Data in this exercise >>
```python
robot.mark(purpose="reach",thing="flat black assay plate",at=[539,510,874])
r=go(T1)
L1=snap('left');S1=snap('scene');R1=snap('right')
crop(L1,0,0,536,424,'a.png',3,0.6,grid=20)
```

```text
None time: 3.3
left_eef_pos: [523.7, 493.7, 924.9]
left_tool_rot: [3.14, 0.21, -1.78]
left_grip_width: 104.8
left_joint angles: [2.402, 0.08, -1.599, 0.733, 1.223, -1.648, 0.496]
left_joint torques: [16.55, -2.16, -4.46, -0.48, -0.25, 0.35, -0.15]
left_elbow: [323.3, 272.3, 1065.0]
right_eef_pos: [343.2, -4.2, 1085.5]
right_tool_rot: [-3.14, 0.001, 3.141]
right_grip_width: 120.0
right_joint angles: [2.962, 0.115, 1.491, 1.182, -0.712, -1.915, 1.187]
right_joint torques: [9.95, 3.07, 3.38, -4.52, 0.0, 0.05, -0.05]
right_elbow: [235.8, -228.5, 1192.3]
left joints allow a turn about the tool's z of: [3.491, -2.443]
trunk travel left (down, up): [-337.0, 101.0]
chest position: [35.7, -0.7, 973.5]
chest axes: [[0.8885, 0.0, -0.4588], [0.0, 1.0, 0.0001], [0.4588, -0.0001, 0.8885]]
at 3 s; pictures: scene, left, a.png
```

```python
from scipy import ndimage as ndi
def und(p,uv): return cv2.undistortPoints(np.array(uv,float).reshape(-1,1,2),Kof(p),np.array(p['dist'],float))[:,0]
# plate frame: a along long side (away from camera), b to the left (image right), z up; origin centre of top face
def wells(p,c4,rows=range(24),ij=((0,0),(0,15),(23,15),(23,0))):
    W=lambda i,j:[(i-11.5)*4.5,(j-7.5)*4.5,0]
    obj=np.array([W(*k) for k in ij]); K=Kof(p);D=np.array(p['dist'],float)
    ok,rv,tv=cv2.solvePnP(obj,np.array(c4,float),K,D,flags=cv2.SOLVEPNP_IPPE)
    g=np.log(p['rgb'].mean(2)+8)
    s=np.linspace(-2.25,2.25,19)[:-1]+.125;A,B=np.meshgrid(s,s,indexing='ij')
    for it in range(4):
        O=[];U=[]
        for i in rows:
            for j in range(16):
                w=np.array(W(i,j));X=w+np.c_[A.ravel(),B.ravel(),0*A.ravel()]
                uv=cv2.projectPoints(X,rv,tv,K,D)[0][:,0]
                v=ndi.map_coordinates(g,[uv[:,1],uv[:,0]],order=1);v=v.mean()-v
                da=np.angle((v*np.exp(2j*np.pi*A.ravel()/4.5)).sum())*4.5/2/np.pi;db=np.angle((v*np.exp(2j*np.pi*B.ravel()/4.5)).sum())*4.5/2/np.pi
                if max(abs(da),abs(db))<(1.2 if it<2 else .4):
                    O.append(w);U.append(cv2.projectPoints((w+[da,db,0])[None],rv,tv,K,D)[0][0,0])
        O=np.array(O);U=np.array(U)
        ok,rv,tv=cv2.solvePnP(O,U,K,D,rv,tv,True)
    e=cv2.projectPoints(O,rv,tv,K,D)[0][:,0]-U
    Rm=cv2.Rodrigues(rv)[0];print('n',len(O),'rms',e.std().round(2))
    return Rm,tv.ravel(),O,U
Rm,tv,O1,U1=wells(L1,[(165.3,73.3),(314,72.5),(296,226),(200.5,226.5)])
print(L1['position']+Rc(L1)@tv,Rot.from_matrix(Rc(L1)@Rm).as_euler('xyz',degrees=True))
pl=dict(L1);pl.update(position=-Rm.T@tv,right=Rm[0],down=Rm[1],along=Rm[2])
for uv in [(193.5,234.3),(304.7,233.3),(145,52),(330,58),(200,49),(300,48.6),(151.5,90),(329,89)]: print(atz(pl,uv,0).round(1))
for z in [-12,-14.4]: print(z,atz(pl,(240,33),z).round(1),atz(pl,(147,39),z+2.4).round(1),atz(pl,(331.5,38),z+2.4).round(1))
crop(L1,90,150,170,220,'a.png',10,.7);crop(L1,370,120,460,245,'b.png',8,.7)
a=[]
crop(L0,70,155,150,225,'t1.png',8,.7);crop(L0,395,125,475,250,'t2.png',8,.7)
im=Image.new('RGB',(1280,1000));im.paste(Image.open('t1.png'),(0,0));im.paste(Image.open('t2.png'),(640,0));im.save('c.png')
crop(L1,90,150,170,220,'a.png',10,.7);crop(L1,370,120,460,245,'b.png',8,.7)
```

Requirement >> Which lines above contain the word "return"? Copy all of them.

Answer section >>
def und(p,uv): return cv2.undistortPoints(np.array(uv,float).reshape(-1,1,2),Kof(p),np.array(p['dist'],float))[:,0]
    return Rm,tv.ravel(),O,U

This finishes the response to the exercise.